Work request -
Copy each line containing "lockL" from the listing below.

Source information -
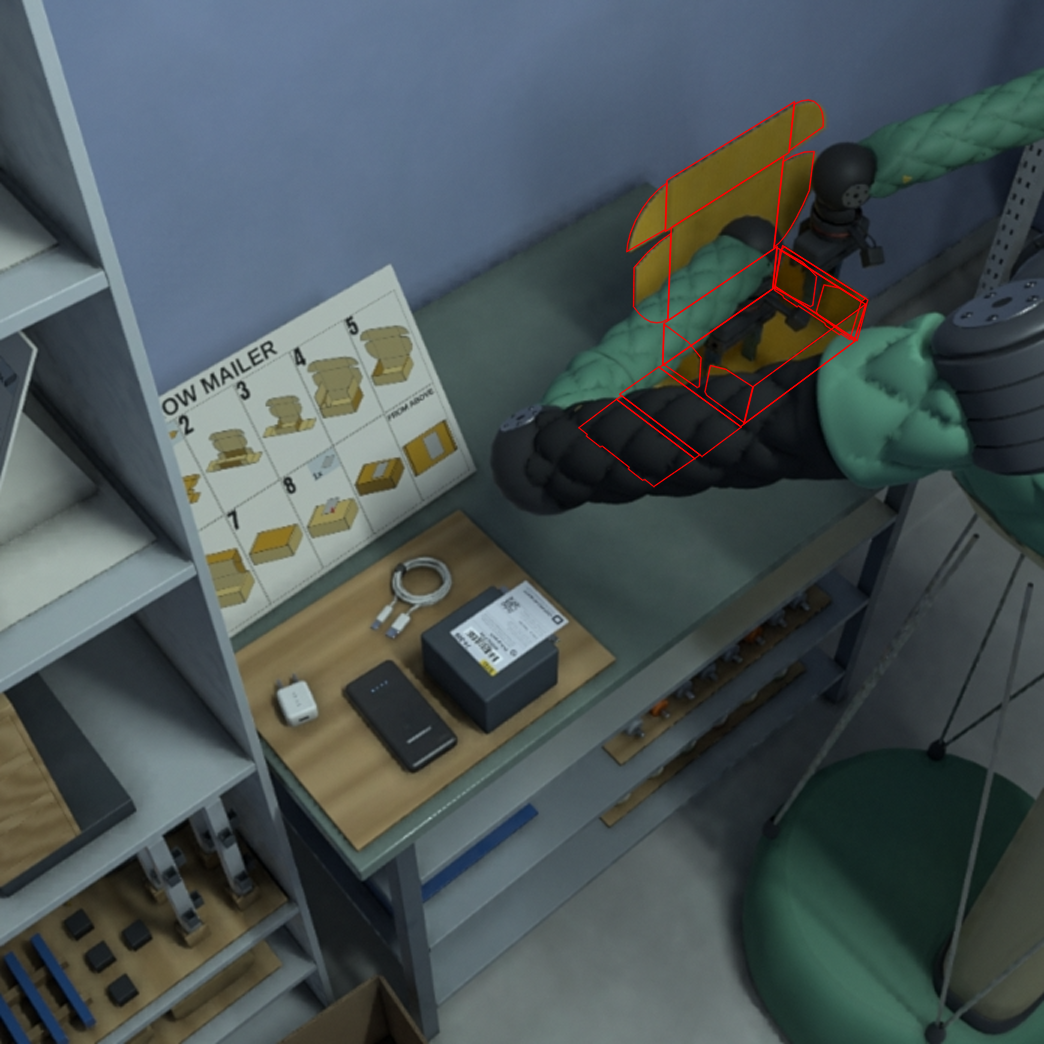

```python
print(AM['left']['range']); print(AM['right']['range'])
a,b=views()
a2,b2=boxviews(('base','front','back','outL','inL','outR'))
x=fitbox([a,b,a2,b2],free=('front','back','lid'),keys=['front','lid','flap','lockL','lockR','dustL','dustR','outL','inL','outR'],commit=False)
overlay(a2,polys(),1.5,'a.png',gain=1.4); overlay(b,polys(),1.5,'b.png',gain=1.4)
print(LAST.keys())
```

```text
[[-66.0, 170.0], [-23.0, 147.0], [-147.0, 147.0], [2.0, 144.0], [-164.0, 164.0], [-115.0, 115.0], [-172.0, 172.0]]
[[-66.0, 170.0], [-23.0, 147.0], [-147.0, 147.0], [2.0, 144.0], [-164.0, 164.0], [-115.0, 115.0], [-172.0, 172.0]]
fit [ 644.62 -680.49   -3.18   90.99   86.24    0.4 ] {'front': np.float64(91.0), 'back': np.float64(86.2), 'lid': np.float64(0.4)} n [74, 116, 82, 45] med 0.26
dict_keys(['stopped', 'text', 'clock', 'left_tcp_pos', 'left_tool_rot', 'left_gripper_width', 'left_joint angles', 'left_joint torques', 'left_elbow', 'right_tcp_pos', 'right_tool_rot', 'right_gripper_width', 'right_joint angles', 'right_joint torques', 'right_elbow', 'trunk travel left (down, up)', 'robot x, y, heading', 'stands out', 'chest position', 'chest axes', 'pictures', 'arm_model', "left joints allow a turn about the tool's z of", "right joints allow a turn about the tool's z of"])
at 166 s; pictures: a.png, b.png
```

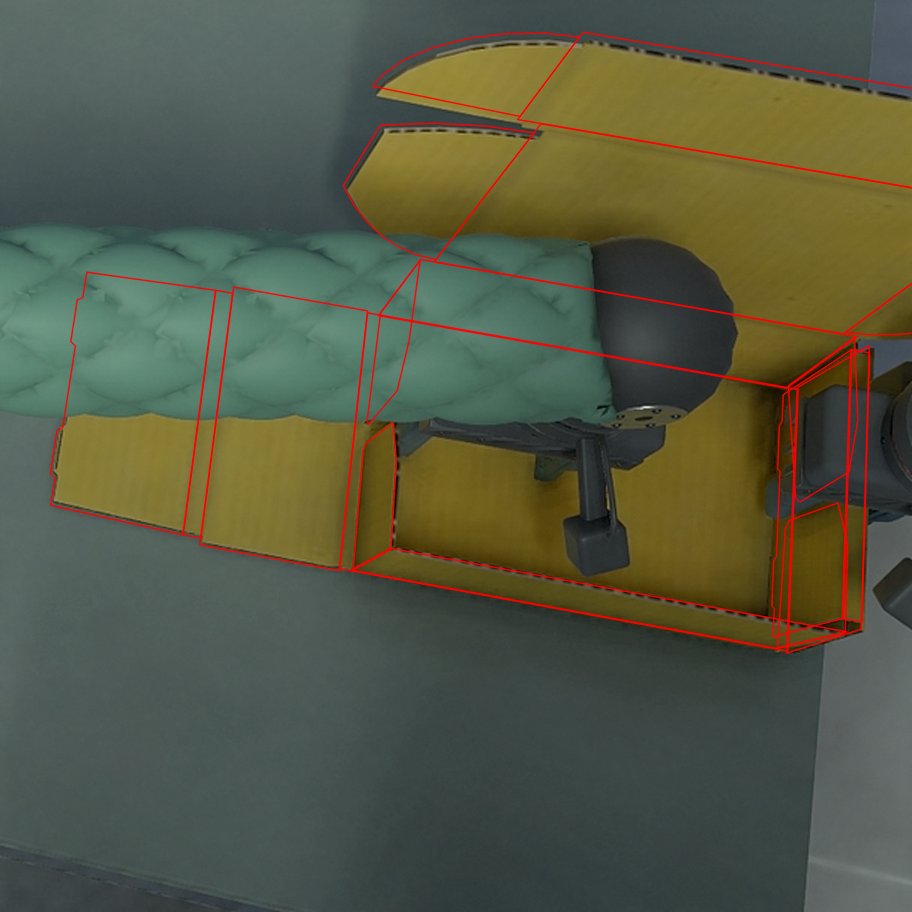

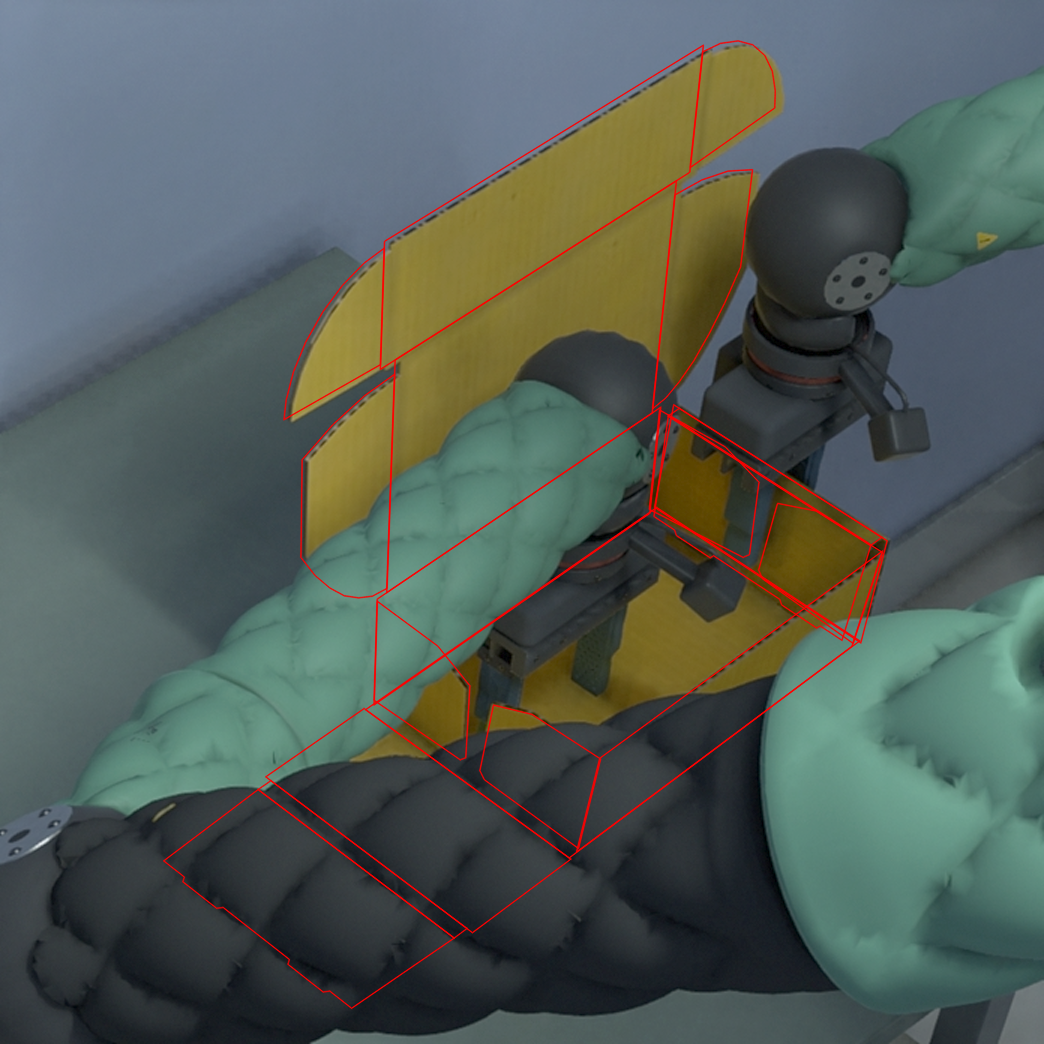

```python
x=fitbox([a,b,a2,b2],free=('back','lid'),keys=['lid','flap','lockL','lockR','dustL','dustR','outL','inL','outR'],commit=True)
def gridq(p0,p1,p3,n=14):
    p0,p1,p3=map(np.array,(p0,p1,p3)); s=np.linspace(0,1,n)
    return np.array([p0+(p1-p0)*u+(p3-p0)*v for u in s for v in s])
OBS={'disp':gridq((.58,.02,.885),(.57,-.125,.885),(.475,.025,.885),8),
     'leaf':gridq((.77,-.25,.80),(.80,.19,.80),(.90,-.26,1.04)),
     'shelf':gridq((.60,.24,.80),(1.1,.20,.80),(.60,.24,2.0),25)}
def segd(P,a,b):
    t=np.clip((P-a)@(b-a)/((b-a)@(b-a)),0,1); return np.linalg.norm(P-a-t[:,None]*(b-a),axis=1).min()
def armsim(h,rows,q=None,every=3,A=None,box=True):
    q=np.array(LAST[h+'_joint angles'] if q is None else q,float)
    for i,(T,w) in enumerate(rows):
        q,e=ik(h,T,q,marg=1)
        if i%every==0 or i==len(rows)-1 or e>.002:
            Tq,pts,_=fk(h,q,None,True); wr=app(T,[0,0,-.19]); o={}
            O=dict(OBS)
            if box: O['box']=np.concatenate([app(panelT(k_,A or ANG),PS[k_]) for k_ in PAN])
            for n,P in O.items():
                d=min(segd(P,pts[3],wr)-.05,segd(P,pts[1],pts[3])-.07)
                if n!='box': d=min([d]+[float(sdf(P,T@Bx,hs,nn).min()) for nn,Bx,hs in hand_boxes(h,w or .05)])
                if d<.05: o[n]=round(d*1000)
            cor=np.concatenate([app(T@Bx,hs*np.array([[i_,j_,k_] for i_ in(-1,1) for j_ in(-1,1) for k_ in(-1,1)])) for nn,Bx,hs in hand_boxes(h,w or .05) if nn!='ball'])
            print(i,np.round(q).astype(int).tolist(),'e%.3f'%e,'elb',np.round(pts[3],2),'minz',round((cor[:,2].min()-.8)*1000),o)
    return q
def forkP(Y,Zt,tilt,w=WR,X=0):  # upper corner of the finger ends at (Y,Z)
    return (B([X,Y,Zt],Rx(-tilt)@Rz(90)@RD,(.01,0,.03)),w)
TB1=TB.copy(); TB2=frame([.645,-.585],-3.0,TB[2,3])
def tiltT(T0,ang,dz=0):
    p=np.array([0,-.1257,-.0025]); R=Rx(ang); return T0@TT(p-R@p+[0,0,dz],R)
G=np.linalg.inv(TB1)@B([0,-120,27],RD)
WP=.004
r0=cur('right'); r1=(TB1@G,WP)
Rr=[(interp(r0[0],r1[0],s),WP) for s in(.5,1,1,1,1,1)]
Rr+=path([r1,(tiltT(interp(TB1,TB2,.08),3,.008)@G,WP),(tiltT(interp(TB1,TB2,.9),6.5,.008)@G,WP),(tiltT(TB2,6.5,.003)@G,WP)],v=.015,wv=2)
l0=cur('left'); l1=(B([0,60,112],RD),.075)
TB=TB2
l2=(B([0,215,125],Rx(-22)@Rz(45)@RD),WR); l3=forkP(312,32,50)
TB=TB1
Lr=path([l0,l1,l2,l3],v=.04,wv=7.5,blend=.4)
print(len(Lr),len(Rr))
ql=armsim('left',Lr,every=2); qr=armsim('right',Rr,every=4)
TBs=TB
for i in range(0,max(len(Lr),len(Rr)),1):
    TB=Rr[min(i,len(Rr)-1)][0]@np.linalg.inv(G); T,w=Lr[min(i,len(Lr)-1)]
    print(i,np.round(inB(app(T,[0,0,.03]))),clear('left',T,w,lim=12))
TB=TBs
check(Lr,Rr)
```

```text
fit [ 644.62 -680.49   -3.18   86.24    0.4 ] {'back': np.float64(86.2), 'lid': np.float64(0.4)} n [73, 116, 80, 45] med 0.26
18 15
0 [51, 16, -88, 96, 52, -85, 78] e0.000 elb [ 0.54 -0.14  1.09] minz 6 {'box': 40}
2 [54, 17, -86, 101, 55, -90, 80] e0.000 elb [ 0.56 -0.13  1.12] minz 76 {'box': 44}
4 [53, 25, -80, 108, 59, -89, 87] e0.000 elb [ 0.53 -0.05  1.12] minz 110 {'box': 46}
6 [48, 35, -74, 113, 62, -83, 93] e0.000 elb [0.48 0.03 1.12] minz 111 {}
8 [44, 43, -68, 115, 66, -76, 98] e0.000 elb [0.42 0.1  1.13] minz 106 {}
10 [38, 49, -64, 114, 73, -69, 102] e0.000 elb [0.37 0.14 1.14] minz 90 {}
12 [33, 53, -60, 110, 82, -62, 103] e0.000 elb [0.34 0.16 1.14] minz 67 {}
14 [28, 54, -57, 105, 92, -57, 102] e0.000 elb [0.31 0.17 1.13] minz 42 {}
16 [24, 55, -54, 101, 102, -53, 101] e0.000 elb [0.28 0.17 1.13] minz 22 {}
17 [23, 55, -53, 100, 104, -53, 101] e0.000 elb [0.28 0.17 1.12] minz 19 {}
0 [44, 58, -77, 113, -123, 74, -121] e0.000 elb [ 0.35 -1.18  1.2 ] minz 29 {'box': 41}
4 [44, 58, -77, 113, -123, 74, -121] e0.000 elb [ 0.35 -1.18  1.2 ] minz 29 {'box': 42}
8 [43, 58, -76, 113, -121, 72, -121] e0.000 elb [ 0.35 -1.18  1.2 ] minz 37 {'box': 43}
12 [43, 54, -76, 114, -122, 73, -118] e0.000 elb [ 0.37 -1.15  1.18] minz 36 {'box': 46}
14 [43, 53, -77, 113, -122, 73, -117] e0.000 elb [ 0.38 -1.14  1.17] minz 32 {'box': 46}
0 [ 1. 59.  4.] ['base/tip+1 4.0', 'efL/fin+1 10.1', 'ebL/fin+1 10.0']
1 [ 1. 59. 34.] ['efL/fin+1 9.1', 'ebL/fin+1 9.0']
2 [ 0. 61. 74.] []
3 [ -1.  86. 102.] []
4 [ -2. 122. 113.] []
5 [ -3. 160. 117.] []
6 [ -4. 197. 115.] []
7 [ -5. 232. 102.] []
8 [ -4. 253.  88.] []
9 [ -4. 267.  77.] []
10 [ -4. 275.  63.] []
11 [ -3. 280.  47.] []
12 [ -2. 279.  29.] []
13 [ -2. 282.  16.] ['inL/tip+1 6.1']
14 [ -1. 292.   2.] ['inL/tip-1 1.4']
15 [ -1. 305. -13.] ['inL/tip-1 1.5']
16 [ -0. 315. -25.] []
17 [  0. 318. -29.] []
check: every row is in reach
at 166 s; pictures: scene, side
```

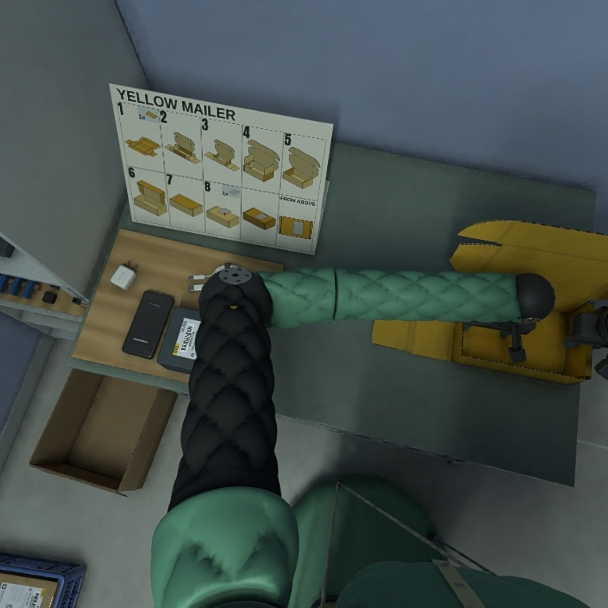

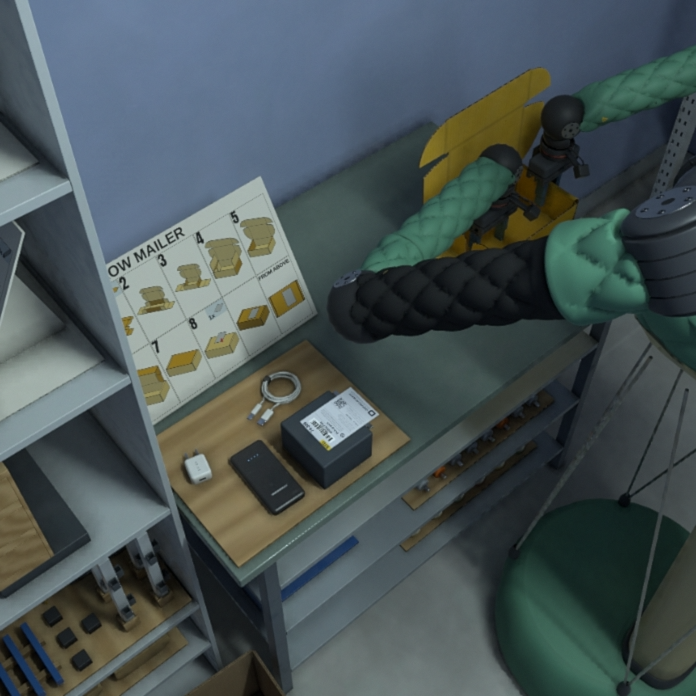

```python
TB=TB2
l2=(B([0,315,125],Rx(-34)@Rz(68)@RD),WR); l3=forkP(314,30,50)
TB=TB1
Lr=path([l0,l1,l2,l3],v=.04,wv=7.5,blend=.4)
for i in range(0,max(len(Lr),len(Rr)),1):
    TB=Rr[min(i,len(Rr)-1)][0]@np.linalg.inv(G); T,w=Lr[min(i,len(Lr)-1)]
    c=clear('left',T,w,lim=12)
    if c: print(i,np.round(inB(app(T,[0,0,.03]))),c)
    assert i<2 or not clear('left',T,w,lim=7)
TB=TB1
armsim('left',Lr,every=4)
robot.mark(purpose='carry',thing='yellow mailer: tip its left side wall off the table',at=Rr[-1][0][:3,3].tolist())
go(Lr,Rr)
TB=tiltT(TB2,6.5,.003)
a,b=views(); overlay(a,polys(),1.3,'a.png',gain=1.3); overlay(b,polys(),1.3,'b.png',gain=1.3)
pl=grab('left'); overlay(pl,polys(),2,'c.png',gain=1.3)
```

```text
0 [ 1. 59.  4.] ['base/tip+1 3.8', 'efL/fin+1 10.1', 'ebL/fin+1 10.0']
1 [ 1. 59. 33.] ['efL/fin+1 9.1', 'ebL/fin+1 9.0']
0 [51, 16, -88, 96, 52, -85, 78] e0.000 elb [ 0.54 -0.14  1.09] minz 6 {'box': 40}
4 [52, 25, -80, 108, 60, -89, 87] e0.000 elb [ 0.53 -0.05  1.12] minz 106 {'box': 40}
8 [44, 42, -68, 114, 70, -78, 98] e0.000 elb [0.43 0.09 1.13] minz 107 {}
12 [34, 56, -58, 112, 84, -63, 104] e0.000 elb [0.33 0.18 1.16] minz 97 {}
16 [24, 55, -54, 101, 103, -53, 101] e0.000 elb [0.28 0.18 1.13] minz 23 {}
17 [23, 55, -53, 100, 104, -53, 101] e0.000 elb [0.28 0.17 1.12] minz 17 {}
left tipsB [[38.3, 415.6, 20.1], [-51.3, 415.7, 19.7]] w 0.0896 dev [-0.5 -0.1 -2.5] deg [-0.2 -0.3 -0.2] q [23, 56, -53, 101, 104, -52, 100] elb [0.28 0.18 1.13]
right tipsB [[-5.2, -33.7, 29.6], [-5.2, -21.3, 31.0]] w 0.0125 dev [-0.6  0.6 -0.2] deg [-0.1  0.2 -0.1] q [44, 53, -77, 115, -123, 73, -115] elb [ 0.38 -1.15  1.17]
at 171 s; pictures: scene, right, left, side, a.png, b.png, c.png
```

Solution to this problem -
x=fitbox([a,b,a2,b2],free=('front','back','lid'),keys=['front','lid','flap','lockL','lockR','dustL','dustR','outL','inL','outR'],commit=False)
x=fitbox([a,b,a2,b2],free=('back','lid'),keys=['lid','flap','lockL','lockR','dustL','dustR','outL','inL','outR'],commit=True)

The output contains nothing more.